- Release: July 12, 2018; 8 years ago
- Platform: Android, iOS, Web app
- Type: Live streaming software, webinar software
- License: Freeware
- Website: streamyard.com

= StreamYard =

Live streaming and webinar software

StreamYard (officially StreamYard, Inc.) is a live streaming and webinar software developed by Geige Vandentop and Dan Briggs and based in Tualatin, Oregon. In 2018, the software was released for use on the web.

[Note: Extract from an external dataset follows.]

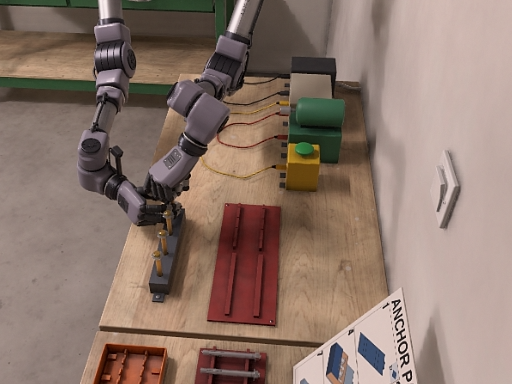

The software expanded into an application available for download in the Apple App Store. On January 7, 2021, software company Hopin acquired StreamYard for $250 million. On April 9, 2024, technology company Bending Spoons confirmed it has agreed to acquire StreamYard Top Corp (also known as Hopin), which owns and operates the products StreamYard, Streamable, and Superwave.

==Background==
StreamYard is used by artists, live-streamers and webinar hosts from around the world to broadcast video online. It is also a common way for online live-stream hosts to bring guests on their broadcast.

The format of StreamYard is similar to that of its discontinued counterpart, Google Hangouts, which was replaced by Google Chat in 2019. The host of the broadcast utilizes a shareable link to invite friends or guests to be part of the broadcast or meeting.

=== Supported platforms ===
Web browsers such as Google Chrome, Opera, and Firefox support StreamYard.